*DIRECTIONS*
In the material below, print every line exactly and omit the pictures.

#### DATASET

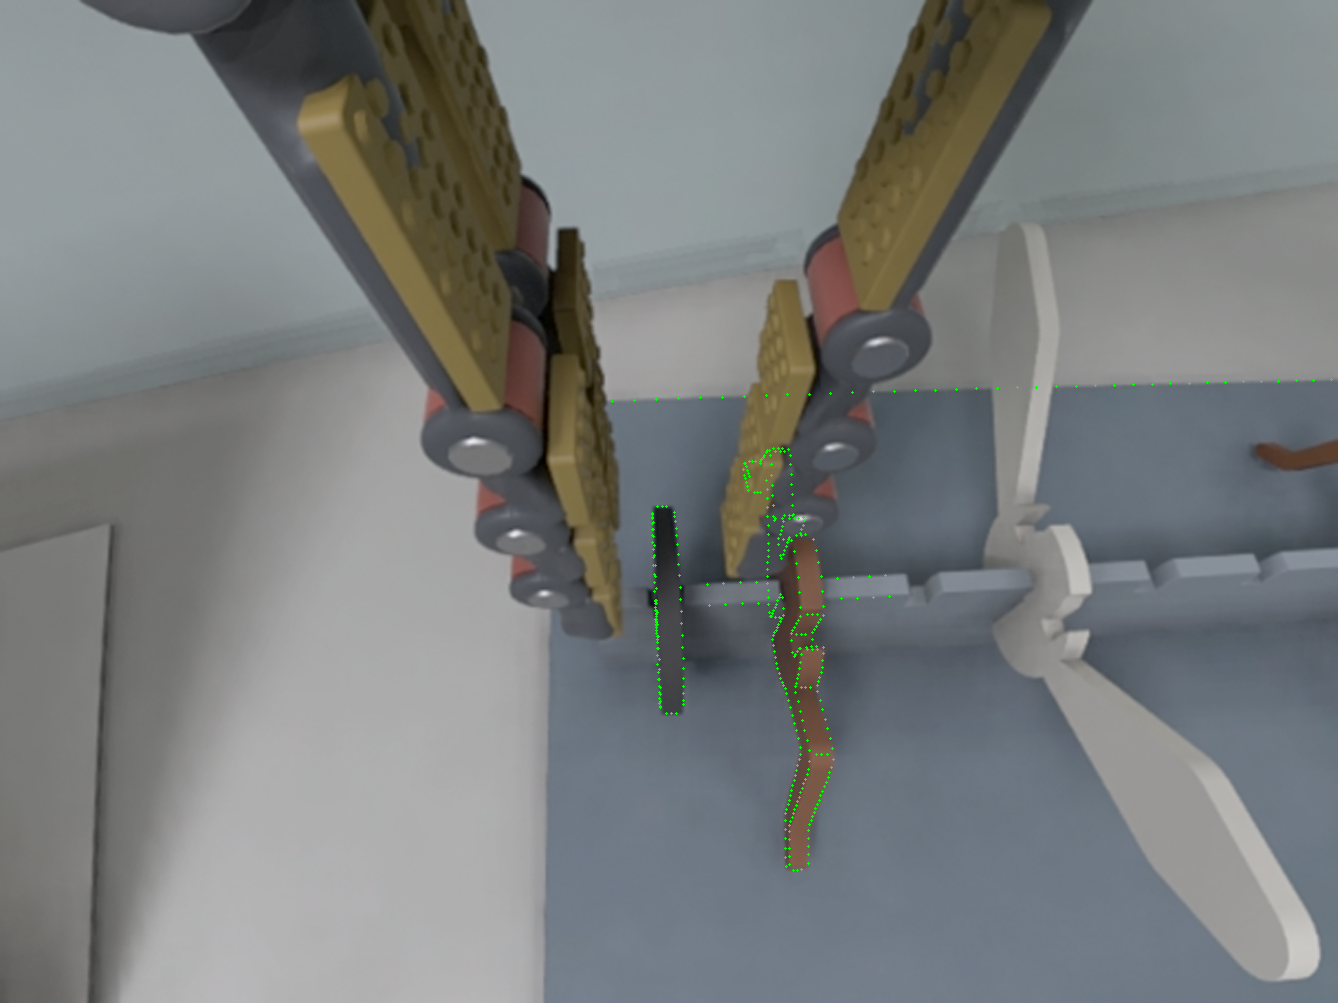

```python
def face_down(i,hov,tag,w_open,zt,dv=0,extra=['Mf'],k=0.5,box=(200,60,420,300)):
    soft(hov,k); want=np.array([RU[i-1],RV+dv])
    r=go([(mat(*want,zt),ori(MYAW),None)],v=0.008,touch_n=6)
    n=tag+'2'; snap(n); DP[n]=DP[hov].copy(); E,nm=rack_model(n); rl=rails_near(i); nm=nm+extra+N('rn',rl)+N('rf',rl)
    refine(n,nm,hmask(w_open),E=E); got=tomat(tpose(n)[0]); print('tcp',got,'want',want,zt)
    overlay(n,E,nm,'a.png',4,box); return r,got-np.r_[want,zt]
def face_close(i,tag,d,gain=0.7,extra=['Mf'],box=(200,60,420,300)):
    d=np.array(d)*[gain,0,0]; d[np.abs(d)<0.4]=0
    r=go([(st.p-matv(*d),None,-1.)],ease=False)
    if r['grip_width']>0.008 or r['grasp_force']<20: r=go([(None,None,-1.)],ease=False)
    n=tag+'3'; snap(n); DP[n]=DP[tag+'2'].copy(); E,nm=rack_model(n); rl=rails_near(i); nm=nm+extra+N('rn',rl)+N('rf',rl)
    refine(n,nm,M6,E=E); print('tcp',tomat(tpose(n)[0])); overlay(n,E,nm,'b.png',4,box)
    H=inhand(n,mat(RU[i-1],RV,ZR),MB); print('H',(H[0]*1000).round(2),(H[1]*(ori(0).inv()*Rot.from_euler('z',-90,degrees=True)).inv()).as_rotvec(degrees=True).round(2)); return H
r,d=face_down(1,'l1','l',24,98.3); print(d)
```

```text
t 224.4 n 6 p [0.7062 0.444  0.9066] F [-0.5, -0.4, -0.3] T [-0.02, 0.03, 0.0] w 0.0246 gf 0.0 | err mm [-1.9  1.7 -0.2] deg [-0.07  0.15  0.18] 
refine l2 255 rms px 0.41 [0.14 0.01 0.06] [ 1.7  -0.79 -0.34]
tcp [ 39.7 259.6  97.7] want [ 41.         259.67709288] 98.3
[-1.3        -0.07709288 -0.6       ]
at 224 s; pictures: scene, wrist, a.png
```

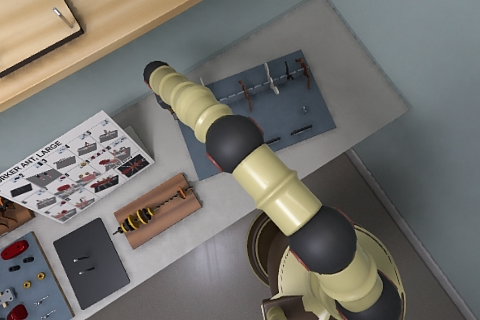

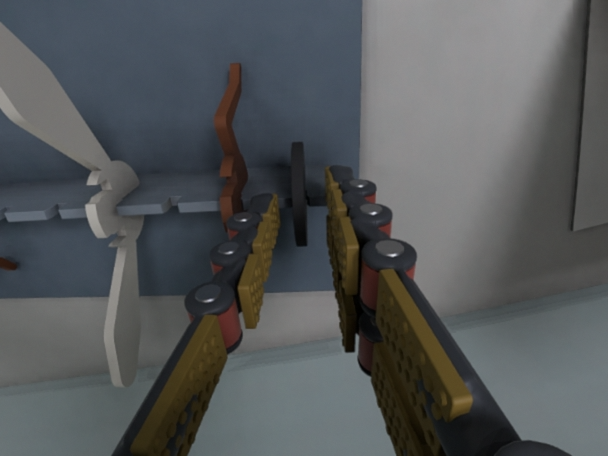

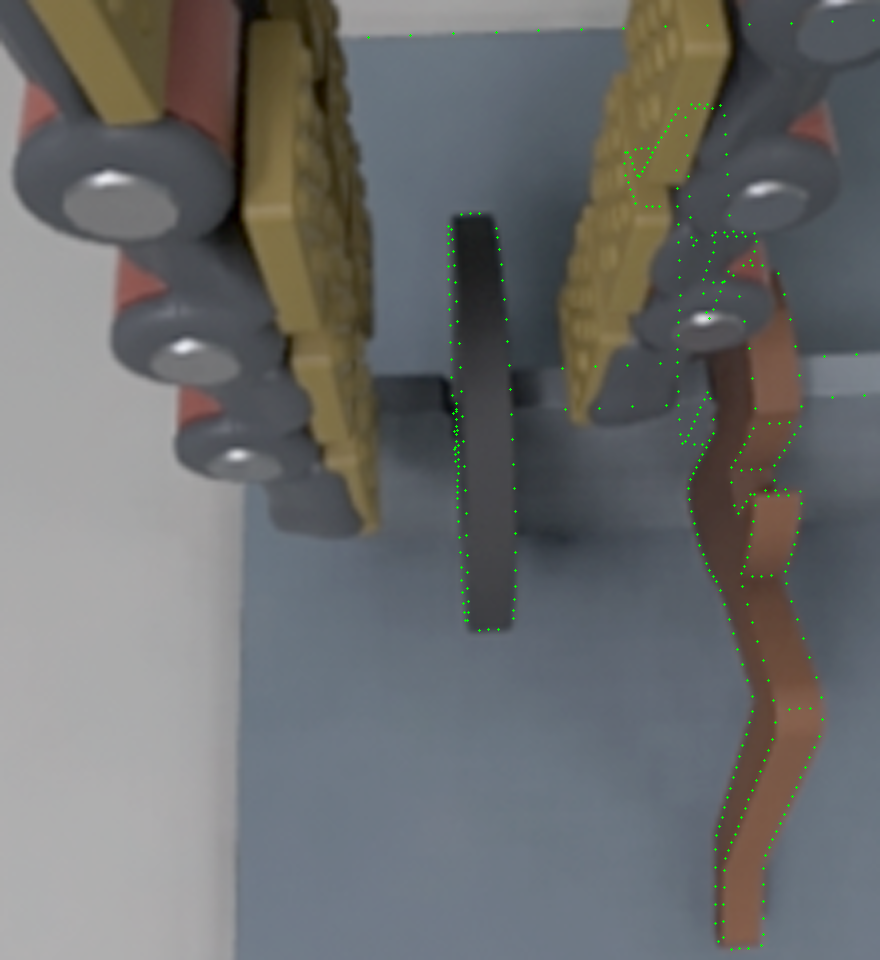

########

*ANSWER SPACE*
```python
def face_down(i,hov,tag,w_open,zt,dv=0,extra=['Mf'],k=0.5,box=(200,60,420,300)):
    soft(hov,k); want=np.array([RU[i-1],RV+dv])
    r=go([(mat(*want,zt),ori(MYAW),None)],v=0.008,touch_n=6)
    n=tag+'2'; snap(n); DP[n]=DP[hov].copy(); E,nm=rack_model(n); rl=rails_near(i); nm=nm+extra+N('rn',rl)+N('rf',rl)
    refine(n,nm,hmask(w_open),E=E); got=tomat(tpose(n)[0]); print('tcp',got,'want',want,zt)
    overlay(n,E,nm,'a.png',4,box); return r,got-np.r_[want,zt]
def face_close(i,tag,d,gain=0.7,extra=['Mf'],box=(200,60,420,300)):
    d=np.array(d)*[gain,0,0]; d[np.abs(d)<0.4]=0
    r=go([(st.p-matv(*d),None,-1.)],ease=False)
    if r['grip_width']>0.008 or r['grasp_force']<20: r=go([(None,None,-1.)],ease=False)
    n=tag+'3'; snap(n); DP[n]=DP[tag+'2'].copy(); E,nm=rack_model(n); rl=rails_near(i); nm=nm+extra+N('rn',rl)+N('rf',rl)
    refine(n,nm,M6,E=E); print('tcp',tomat(tpose(n)[0])); overlay(n,E,nm,'b.png',4,box)
    H=inhand(n,mat(RU[i-1],RV,ZR),MB); print('H',(H[0]*1000).round(2),(H[1]*(ori(0).inv()*Rot.from_euler('z',-90,degrees=True)).inv()).as_rotvec(degrees=True).round(2)); return H
r,d=face_down(1,'l1','l',24,98.3); print(d)
```

```text
t 224.4 n 6 p [0.7062 0.444  0.9066] F [-0.5, -0.4, -0.3] T [-0.02, 0.03, 0.0] w 0.0246 gf 0.0 | err mm [-1.9  1.7 -0.2] deg [-0.07  0.15  0.18] 
refine l2 255 rms px 0.41 [0.14 0.01 0.06] [ 1.7  -0.79 -0.34]
tcp [ 39.7 259.6  97.7] want [ 41.         259.67709288] 98.3
[-1.3        -0.07709288 -0.6       ]
at 224 s; pictures: scene, wrist, a.png
```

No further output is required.